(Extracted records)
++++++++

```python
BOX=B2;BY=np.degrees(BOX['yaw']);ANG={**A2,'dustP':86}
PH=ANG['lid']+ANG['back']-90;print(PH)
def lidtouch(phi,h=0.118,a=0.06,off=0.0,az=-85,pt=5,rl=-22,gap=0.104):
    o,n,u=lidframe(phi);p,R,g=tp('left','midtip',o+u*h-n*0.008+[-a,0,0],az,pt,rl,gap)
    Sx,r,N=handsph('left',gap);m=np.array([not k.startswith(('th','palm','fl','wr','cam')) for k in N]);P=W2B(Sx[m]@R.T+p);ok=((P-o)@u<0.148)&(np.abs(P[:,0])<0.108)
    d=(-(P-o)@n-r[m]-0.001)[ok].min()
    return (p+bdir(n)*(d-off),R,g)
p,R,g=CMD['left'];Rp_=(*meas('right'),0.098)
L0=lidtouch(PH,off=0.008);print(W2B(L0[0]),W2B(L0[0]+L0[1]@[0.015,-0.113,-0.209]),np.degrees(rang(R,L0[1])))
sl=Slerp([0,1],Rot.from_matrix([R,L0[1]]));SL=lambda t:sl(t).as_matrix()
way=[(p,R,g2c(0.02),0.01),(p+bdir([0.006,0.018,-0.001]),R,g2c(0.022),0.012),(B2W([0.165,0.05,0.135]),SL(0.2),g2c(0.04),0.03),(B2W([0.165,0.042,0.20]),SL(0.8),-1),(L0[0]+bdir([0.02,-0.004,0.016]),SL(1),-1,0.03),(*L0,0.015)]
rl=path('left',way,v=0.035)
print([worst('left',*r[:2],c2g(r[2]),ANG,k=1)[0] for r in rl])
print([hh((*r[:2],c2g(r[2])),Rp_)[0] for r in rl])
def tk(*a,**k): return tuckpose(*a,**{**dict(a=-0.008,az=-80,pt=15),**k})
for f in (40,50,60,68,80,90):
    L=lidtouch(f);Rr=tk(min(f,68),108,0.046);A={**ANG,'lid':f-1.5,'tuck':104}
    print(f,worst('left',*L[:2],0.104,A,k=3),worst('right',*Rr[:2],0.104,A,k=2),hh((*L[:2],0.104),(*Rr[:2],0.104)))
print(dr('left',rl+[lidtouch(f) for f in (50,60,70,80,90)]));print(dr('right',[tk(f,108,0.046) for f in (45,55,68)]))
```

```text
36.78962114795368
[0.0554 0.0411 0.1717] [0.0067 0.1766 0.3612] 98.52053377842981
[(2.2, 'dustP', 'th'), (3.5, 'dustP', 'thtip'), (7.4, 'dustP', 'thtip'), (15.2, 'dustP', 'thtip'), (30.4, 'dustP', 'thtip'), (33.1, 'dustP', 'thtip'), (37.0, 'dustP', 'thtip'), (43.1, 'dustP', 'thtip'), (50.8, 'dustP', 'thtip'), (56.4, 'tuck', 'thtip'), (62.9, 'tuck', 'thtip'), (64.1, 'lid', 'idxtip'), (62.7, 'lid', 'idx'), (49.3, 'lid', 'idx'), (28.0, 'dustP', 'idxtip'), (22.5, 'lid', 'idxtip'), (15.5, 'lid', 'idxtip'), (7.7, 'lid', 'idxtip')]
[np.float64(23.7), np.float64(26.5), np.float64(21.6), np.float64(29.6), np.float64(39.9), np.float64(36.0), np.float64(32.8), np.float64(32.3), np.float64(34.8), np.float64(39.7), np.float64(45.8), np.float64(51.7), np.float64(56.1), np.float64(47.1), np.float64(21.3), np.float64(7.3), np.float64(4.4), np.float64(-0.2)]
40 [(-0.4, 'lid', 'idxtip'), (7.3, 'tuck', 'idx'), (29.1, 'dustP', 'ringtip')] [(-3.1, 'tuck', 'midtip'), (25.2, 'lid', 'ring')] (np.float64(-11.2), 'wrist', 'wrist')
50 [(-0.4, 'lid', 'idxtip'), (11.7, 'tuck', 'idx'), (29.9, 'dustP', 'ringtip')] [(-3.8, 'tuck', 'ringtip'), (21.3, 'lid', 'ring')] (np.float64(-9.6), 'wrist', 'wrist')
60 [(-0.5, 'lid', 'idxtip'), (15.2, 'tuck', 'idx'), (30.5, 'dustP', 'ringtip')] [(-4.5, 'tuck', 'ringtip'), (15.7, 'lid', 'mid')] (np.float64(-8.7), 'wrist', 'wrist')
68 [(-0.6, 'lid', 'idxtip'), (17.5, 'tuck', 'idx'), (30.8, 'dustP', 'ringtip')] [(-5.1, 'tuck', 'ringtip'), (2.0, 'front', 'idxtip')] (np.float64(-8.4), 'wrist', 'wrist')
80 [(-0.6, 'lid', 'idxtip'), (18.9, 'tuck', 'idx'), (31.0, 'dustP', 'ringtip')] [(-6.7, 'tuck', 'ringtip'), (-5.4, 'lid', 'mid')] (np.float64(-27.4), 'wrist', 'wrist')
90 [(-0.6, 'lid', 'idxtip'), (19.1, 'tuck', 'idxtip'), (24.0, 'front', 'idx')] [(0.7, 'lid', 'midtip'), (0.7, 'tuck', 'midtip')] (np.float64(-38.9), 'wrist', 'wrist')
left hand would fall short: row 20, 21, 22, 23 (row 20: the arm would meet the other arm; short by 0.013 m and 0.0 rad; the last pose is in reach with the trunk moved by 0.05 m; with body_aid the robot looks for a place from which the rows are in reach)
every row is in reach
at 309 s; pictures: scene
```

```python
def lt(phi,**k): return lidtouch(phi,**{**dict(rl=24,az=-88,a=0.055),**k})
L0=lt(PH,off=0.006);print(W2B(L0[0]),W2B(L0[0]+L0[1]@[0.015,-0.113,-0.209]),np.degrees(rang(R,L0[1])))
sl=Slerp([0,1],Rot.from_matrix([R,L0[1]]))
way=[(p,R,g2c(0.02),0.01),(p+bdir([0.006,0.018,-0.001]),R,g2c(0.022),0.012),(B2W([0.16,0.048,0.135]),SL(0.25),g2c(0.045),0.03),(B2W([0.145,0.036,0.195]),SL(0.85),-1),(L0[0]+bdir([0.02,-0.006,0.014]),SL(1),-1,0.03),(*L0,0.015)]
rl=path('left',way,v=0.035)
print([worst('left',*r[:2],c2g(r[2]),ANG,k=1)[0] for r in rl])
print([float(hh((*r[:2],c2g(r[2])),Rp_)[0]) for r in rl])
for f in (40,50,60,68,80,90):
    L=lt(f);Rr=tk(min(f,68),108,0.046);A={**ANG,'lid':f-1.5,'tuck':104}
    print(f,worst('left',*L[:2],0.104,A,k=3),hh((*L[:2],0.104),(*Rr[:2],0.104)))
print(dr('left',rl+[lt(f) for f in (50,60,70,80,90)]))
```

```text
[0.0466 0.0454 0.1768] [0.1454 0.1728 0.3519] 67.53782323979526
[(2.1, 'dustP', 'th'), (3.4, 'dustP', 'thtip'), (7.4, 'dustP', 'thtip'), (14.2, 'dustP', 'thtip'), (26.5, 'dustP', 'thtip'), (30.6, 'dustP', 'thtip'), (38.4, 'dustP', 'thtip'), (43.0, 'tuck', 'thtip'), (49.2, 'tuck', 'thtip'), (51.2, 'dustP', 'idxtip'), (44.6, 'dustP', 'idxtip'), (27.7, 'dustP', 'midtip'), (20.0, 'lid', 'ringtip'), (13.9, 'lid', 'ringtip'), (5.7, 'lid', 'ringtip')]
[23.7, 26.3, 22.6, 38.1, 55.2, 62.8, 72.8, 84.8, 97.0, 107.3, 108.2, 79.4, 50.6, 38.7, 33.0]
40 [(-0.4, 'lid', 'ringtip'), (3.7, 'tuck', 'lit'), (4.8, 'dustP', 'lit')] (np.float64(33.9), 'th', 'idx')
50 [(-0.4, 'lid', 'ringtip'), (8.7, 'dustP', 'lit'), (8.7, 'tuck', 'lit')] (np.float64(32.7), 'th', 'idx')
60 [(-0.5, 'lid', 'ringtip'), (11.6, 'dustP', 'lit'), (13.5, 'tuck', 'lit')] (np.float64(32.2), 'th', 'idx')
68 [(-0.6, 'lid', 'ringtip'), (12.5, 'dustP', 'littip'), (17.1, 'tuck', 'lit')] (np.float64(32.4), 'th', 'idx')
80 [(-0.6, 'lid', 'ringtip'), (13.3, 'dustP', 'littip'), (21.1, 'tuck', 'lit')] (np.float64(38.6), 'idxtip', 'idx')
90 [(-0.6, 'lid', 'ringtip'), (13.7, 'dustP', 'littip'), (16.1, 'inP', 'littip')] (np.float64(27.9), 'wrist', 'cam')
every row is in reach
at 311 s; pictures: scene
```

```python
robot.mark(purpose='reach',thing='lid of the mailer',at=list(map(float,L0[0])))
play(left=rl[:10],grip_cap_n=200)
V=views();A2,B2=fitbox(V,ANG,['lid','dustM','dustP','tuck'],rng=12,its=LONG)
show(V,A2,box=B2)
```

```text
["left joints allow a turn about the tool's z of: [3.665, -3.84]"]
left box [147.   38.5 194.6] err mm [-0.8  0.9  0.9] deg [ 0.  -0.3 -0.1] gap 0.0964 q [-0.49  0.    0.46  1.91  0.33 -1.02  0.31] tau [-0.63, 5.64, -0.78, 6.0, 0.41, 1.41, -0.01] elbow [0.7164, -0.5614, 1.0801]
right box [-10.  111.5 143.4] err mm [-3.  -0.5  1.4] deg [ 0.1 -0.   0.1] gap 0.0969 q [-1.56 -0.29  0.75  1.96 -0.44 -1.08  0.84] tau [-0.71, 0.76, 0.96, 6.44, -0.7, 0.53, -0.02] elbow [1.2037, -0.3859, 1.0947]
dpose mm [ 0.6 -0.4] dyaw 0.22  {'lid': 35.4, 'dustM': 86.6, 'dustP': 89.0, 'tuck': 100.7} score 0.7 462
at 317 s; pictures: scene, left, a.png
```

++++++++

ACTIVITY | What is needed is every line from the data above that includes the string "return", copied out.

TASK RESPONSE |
    return (p+bdir(n)*(d-off),R,g)
def tk(*a,**k): return tuckpose(*a,**{**dict(a=-0.008,az=-80,pt=15),**k})
def lt(phi,**k): return lidtouch(phi,**{**dict(rl=24,az=-88,a=0.055),**k})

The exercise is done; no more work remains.